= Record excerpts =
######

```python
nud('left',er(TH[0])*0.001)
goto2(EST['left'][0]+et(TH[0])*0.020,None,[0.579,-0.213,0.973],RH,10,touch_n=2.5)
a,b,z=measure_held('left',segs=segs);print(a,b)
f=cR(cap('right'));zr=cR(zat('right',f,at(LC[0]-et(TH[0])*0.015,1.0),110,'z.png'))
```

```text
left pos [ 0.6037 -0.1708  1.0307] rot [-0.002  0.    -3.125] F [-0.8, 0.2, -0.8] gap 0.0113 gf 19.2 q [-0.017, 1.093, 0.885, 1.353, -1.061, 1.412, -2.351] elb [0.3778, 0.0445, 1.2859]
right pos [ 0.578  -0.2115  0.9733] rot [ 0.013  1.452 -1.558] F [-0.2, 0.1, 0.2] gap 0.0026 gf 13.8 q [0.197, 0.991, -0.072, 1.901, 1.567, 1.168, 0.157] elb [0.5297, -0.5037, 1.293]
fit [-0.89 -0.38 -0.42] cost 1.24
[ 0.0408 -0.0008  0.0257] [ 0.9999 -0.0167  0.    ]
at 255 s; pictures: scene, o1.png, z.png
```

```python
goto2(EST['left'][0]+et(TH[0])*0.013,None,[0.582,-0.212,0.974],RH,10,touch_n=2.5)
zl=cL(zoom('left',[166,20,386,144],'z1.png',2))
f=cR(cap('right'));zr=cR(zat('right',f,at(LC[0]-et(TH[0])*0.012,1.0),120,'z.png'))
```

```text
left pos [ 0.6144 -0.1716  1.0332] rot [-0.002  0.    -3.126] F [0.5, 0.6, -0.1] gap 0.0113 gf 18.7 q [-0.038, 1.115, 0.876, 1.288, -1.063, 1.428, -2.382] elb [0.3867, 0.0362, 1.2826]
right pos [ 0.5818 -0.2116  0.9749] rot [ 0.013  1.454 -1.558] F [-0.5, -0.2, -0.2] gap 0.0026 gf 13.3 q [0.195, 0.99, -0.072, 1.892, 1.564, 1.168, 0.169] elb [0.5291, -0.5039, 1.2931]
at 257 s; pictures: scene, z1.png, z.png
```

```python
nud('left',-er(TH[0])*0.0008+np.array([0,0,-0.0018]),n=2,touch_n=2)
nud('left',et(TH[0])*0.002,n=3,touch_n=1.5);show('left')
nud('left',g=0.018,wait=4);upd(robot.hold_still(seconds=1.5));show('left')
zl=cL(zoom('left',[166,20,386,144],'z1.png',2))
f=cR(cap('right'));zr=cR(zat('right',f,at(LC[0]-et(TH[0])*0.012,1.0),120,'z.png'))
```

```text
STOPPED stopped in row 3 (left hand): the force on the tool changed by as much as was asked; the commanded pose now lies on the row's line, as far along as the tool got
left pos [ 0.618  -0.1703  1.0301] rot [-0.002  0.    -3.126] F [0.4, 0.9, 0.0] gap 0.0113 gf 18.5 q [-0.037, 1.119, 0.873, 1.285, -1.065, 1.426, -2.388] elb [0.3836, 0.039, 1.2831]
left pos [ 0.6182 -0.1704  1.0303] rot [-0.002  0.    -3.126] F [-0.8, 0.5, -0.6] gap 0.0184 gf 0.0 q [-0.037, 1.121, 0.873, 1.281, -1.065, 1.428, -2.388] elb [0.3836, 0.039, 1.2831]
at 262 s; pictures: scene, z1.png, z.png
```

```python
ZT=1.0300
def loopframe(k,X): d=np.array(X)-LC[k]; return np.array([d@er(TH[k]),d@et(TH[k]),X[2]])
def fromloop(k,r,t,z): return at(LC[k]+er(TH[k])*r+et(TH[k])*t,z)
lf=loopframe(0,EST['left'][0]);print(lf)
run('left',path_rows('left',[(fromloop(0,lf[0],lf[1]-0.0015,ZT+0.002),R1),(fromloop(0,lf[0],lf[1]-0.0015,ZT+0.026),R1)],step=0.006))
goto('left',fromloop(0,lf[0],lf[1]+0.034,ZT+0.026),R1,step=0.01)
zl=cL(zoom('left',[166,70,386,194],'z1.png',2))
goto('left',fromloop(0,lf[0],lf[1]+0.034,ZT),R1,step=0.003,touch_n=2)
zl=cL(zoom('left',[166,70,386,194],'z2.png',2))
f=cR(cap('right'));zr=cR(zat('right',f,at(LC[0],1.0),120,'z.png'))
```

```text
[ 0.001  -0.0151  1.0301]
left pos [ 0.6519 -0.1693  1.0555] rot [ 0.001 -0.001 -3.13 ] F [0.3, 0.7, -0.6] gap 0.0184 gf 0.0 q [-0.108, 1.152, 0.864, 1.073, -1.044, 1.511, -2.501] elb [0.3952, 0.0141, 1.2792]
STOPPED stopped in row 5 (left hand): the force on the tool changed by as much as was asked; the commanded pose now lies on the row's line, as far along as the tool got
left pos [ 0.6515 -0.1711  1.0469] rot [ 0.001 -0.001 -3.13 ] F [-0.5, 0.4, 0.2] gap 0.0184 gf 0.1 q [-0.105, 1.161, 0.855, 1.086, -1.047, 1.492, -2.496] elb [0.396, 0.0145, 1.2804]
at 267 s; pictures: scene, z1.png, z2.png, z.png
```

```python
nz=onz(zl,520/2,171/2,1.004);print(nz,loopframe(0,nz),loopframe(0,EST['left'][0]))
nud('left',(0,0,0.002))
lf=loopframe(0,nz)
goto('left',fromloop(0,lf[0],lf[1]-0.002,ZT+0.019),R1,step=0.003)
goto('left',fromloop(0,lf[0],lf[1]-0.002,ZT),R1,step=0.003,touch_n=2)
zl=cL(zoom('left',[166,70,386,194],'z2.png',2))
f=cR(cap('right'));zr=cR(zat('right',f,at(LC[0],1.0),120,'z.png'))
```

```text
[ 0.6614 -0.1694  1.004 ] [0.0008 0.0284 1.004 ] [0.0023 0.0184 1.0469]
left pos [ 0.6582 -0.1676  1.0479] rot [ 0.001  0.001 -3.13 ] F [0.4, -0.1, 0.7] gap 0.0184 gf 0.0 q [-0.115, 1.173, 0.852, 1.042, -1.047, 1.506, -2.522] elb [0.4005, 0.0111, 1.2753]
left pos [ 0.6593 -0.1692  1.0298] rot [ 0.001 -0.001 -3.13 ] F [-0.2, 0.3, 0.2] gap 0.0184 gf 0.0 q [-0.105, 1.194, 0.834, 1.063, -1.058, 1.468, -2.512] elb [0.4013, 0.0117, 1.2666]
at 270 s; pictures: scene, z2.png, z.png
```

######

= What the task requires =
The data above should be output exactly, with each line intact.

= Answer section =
```python
nud('left',er(TH[0])*0.001)
goto2(EST['left'][0]+et(TH[0])*0.020,None,[0.579,-0.213,0.973],RH,10,touch_n=2.5)
a,b,z=measure_held('left',segs=segs);print(a,b)
f=cR(cap('right'));zr=cR(zat('right',f,at(LC[0]-et(TH[0])*0.015,1.0),110,'z.png'))
```

```text
left pos [ 0.6037 -0.1708  1.0307] rot [-0.002  0.    -3.125] F [-0.8, 0.2, -0.8] gap 0.0113 gf 19.2 q [-0.017, 1.093, 0.885, 1.353, -1.061, 1.412, -2.351] elb [0.3778, 0.0445, 1.2859]
right pos [ 0.578  -0.2115  0.9733] rot [ 0.013  1.452 -1.558] F [-0.2, 0.1, 0.2] gap 0.0026 gf 13.8 q [0.197, 0.991, -0.072, 1.901, 1.567, 1.168, 0.157] elb [0.5297, -0.5037, 1.293]
fit [-0.89 -0.38 -0.42] cost 1.24
[ 0.0408 -0.0008  0.0257] [ 0.9999 -0.0167  0.    ]
at 255 s; pictures: scene, o1.png, z.png
```

```python
goto2(EST['left'][0]+et(TH[0])*0.013,None,[0.582,-0.212,0.974],RH,10,touch_n=2.5)
zl=cL(zoom('left',[166,20,386,144],'z1.png',2))
f=cR(cap('right'));zr=cR(zat('right',f,at(LC[0]-et(TH[0])*0.012,1.0),120,'z.png'))
```

```text
left pos [ 0.6144 -0.1716  1.0332] rot [-0.002  0.    -3.126] F [0.5, 0.6, -0.1] gap 0.0113 gf 18.7 q [-0.038, 1.115, 0.876, 1.288, -1.063, 1.428, -2.382] elb [0.3867, 0.0362, 1.2826]
right pos [ 0.5818 -0.2116  0.9749] rot [ 0.013  1.454 -1.558] F [-0.5, -0.2, -0.2] gap 0.0026 gf 13.3 q [0.195, 0.99, -0.072, 1.892, 1.564, 1.168, 0.169] elb [0.5291, -0.5039, 1.2931]
at 257 s; pictures: scene, z1.png, z.png
```

```python
nud('left',-er(TH[0])*0.0008+np.array([0,0,-0.0018]),n=2,touch_n=2)
nud('left',et(TH[0])*0.002,n=3,touch_n=1.5);show('left')
nud('left',g=0.018,wait=4);upd(robot.hold_still(seconds=1.5));show('left')
zl=cL(zoom('left',[166,20,386,144],'z1.png',2))
f=cR(cap('right'));zr=cR(zat('right',f,at(LC[0]-et(TH[0])*0.012,1.0),120,'z.png'))
```

```text
STOPPED stopped in row 3 (left hand): the force on the tool changed by as much as was asked; the commanded pose now lies on the row's line, as far along as the tool got
left pos [ 0.618  -0.1703  1.0301] rot [-0.002  0.    -3.126] F [0.4, 0.9, 0.0] gap 0.0113 gf 18.5 q [-0.037, 1.119, 0.873, 1.285, -1.065, 1.426, -2.388] elb [0.3836, 0.039, 1.2831]
left pos [ 0.6182 -0.1704  1.0303] rot [-0.002  0.    -3.126] F [-0.8, 0.5, -0.6] gap 0.0184 gf 0.0 q [-0.037, 1.121, 0.873, 1.281, -1.065, 1.428, -2.388] elb [0.3836, 0.039, 1.2831]
at 262 s; pictures: scene, z1.png, z.png
```

```python
ZT=1.0300
def loopframe(k,X): d=np.array(X)-LC[k]; return np.array([d@er(TH[k]),d@et(TH[k]),X[2]])
def fromloop(k,r,t,z): return at(LC[k]+er(TH[k])*r+et(TH[k])*t,z)
lf=loopframe(0,EST['left'][0]);print(lf)
run('left',path_rows('left',[(fromloop(0,lf[0],lf[1]-0.0015,ZT+0.002),R1),(fromloop(0,lf[0],lf[1]-0.0015,ZT+0.026),R1)],step=0.006))
goto('left',fromloop(0,lf[0],lf[1]+0.034,ZT+0.026),R1,step=0.01)
zl=cL(zoom('left',[166,70,386,194],'z1.png',2))
goto('left',fromloop(0,lf[0],lf[1]+0.034,ZT),R1,step=0.003,touch_n=2)
zl=cL(zoom('left',[166,70,386,194],'z2.png',2))
f=cR(cap('right'));zr=cR(zat('right',f,at(LC[0],1.0),120,'z.png'))
```

```text
[ 0.001  -0.0151  1.0301]
left pos [ 0.6519 -0.1693  1.0555] rot [ 0.001 -0.001 -3.13 ] F [0.3, 0.7, -0.6] gap 0.0184 gf 0.0 q [-0.108, 1.152, 0.864, 1.073, -1.044, 1.511, -2.501] elb [0.3952, 0.0141, 1.2792]
STOPPED stopped in row 5 (left hand): the force on the tool changed by as much as was asked; the commanded pose now lies on the row's line, as far along as the tool got
left pos [ 0.6515 -0.1711  1.0469] rot [ 0.001 -0.001 -3.13 ] F [-0.5, 0.4, 0.2] gap 0.0184 gf 0.1 q [-0.105, 1.161, 0.855, 1.086, -1.047, 1.492, -2.496] elb [0.396, 0.0145, 1.2804]
at 267 s; pictures: scene, z1.png, z2.png, z.png
```

```python
nz=onz(zl,520/2,171/2,1.004);print(nz,loopframe(0,nz),loopframe(0,EST['left'][0]))
nud('left',(0,0,0.002))
lf=loopframe(0,nz)
goto('left',fromloop(0,lf[0],lf[1]-0.002,ZT+0.019),R1,step=0.003)
goto('left',fromloop(0,lf[0],lf[1]-0.002,ZT),R1,step=0.003,touch_n=2)
zl=cL(zoom('left',[166,70,386,194],'z2.png',2))
f=cR(cap('right'));zr=cR(zat('right',f,at(LC[0],1.0),120,'z.png'))
```

```text
[ 0.6614 -0.1694  1.004 ] [0.0008 0.0284 1.004 ] [0.0023 0.0184 1.0469]
left pos [ 0.6582 -0.1676  1.0479] rot [ 0.001  0.001 -3.13 ] F [0.4, -0.1, 0.7] gap 0.0184 gf 0.0 q [-0.115, 1.173, 0.852, 1.042, -1.047, 1.506, -2.522] elb [0.4005, 0.0111, 1.2753]
left pos [ 0.6593 -0.1692  1.0298] rot [ 0.001 -0.001 -3.13 ] F [-0.2, 0.3, 0.2] gap 0.0184 gf 0.0 q [-0.105, 1.194, 0.834, 1.063, -1.058, 1.468, -2.512] elb [0.4013, 0.0117, 1.2666]
at 270 s; pictures: scene, z2.png, z.png
```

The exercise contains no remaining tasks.